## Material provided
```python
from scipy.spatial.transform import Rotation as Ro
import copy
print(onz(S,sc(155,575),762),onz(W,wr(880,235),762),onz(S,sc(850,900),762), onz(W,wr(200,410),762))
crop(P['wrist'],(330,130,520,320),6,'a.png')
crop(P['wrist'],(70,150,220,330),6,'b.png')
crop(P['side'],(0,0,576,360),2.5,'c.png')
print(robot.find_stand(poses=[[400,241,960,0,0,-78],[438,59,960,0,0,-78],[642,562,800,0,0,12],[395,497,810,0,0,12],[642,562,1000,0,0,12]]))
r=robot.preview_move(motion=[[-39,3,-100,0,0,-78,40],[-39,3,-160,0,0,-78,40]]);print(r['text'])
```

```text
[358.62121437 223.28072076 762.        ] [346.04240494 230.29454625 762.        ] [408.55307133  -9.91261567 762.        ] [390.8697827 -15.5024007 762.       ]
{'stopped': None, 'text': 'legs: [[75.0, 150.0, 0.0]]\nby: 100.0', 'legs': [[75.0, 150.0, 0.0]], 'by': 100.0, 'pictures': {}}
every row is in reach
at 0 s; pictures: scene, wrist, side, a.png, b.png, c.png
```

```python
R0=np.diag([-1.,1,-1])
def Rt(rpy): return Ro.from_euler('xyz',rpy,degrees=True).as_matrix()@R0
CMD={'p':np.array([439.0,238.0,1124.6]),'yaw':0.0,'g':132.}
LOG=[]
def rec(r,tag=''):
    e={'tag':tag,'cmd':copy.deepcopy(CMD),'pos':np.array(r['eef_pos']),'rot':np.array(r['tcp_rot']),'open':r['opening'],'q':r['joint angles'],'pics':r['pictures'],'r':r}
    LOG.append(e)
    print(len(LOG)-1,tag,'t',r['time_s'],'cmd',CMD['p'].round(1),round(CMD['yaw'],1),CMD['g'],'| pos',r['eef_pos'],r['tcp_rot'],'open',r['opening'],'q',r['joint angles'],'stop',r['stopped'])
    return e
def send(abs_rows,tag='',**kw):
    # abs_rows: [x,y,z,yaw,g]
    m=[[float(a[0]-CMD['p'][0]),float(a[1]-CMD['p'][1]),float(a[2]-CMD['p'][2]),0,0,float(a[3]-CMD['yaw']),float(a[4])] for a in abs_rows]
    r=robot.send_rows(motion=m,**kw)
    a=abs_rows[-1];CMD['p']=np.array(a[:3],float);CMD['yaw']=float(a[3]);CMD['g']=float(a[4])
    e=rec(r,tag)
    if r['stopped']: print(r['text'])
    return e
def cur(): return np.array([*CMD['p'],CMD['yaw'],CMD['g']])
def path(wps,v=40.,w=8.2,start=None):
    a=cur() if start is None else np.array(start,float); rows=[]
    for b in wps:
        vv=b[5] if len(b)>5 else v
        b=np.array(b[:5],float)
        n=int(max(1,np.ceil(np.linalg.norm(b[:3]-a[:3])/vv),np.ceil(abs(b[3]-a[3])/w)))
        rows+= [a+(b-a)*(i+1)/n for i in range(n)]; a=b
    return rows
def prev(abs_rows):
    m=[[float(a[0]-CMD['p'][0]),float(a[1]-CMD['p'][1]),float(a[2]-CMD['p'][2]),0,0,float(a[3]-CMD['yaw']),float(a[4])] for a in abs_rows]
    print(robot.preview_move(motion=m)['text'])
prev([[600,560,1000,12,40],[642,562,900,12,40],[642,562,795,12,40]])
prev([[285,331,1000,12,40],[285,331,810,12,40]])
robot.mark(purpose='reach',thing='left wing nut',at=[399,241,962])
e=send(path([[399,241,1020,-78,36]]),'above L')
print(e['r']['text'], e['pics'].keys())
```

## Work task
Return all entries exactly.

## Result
```python
from scipy.spatial.transform import Rotation as Ro
import copy
print(onz(S,sc(155,575),762),onz(W,wr(880,235),762),onz(S,sc(850,900),762), onz(W,wr(200,410),762))
crop(P['wrist'],(330,130,520,320),6,'a.png')
crop(P['wrist'],(70,150,220,330),6,'b.png')
crop(P['side'],(0,0,576,360),2.5,'c.png')
print(robot.find_stand(poses=[[400,241,960,0,0,-78],[438,59,960,0,0,-78],[642,562,800,0,0,12],[395,497,810,0,0,12],[642,562,1000,0,0,12]]))
r=robot.preview_move(motion=[[-39,3,-100,0,0,-78,40],[-39,3,-160,0,0,-78,40]]);print(r['text'])
```

```text
[358.62121437 223.28072076 762.        ] [346.04240494 230.29454625 762.        ] [408.55307133  -9.91261567 762.        ] [390.8697827 -15.5024007 762.       ]
{'stopped': None, 'text': 'legs: [[75.0, 150.0, 0.0]]\nby: 100.0', 'legs': [[75.0, 150.0, 0.0]], 'by': 100.0, 'pictures': {}}
every row is in reach
at 0 s; pictures: scene, wrist, side, a.png, b.png, c.png
```

```python
R0=np.diag([-1.,1,-1])
def Rt(rpy): return Ro.from_euler('xyz',rpy,degrees=True).as_matrix()@R0
CMD={'p':np.array([439.0,238.0,1124.6]),'yaw':0.0,'g':132.}
LOG=[]
def rec(r,tag=''):
    e={'tag':tag,'cmd':copy.deepcopy(CMD),'pos':np.array(r['eef_pos']),'rot':np.array(r['tcp_rot']),'open':r['opening'],'q':r['joint angles'],'pics':r['pictures'],'r':r}
    LOG.append(e)
    print(len(LOG)-1,tag,'t',r['time_s'],'cmd',CMD['p'].round(1),round(CMD['yaw'],1),CMD['g'],'| pos',r['eef_pos'],r['tcp_rot'],'open',r['opening'],'q',r['joint angles'],'stop',r['stopped'])
    return e
def send(abs_rows,tag='',**kw):
    # abs_rows: [x,y,z,yaw,g]
    m=[[float(a[0]-CMD['p'][0]),float(a[1]-CMD['p'][1]),float(a[2]-CMD['p'][2]),0,0,float(a[3]-CMD['yaw']),float(a[4])] for a in abs_rows]
    r=robot.send_rows(motion=m,**kw)
    a=abs_rows[-1];CMD['p']=np.array(a[:3],float);CMD['yaw']=float(a[3]);CMD['g']=float(a[4])
    e=rec(r,tag)
    if r['stopped']: print(r['text'])
    return e
def cur(): return np.array([*CMD['p'],CMD['yaw'],CMD['g']])
def path(wps,v=40.,w=8.2,start=None):
    a=cur() if start is None else np.array(start,float); rows=[]
    for b in wps:
        vv=b[5] if len(b)>5 else v
        b=np.array(b[:5],float)
        n=int(max(1,np.ceil(np.linalg.norm(b[:3]-a[:3])/vv),np.ceil(abs(b[3]-a[3])/w)))
        rows+= [a+(b-a)*(i+1)/n for i in range(n)]; a=b
    return rows
def prev(abs_rows):
    m=[[float(a[0]-CMD['p'][0]),float(a[1]-CMD['p'][1]),float(a[2]-CMD['p'][2]),0,0,float(a[3]-CMD['yaw']),float(a[4])] for a in abs_rows]
    print(robot.preview_move(motion=m)['text'])
prev([[600,560,1000,12,40],[642,562,900,12,40],[642,562,795,12,40]])
prev([[285,331,1000,12,40],[285,331,810,12,40]])
robot.mark(purpose='reach',thing='left wing nut',at=[399,241,962])
e=send(path([[399,241,1020,-78,36]]),'above L')
print(e['r']['text'], e['pics'].keys())
```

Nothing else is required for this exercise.